Black Widow: Natasha Romanoff’s allegiance in the superhero civil war didn’t become known until after the dust had settled and Captain America was arrested. While Black Widow pretty much sat the conflict out, Tony Stark and Carol Danvers quickly recruited her into a new pro-registration lineup of Avengers. Black Widow stuck with the team for a few missions, until the next major event — “Secret Invasion” — shook things up for the Marvel Universe.

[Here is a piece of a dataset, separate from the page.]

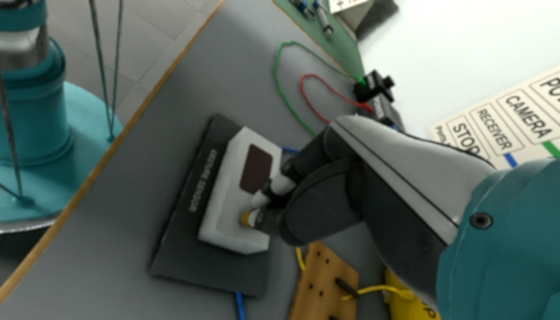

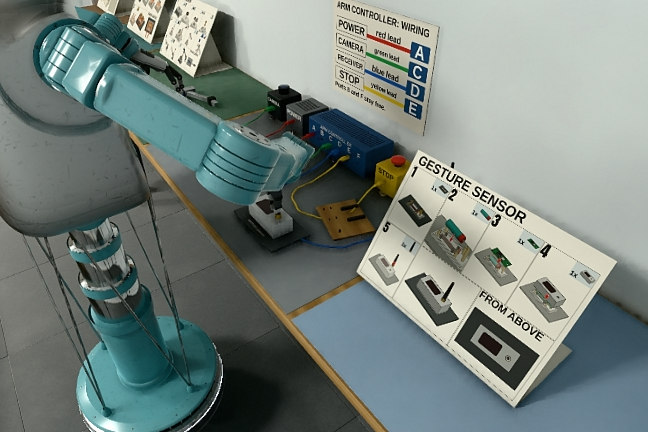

Spider-Man: “Civil War” had a major impact on Peter Parker’s life; with the support of Aunt May and Mary Jane, Peter agreed to side with Iron Man and unmask publicly, revealing to the world his secret identity. Peter, May and MJ all moved into Avengers Tower and Spider-Man got an upgraded “Iron Spider” suit from Tony Stark. But a series of events (Stark’s murderous Thor clone, the reveal of a secret, extradimensional prison for unregistered heroes) upset Spider-Man’s conscience and caused him to switch sides halfway through; Peter rejected the Iron Spider suit and stood with Cap through to the end of the war.

Vision: Just like Ant-Man and Hawkeye, Vision also met his end as part of “Avengers Disassembled” and was absent for “Civil War.” But just because Vision was dead doesn’t mean there wasn’t a Vision involved in the event. A second Vision, comprised of a sentient suit of armor from the future paired with the brain patterns of the original Vision and a time traveler, stood alongside Cap’s anti-registration forces. This Vision played a crucial role in the final battle, using his abilities to disable Iron Man’s armor.

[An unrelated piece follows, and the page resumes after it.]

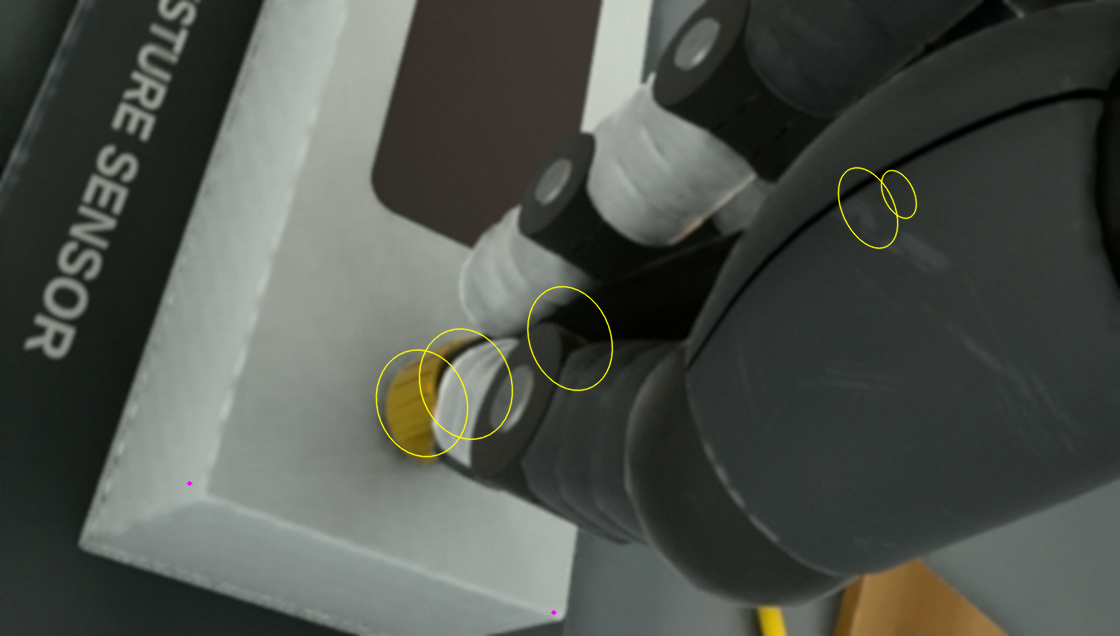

War Machine: When the superhero civil war broke out, James Rhodes was assigned to the Sentinel Squad O*N*E, a government-sponsored group of pilots that controlled Sentinel robots designed to “protect” mutants. As one of Tony’s oldest friends, Rhodey set out to arrest Black Panther and Storm for not complying with the registration act. But when he confronted the pair, he experienced a crisis of conscience and relented, even going so far as to convince Stark to let the two go. After “Civil War,” Rhodey signed up for the Initiative program and began training young and newly registered heroes.

Marvel’s “Captain America: Civil War” opens on May 6, 2016.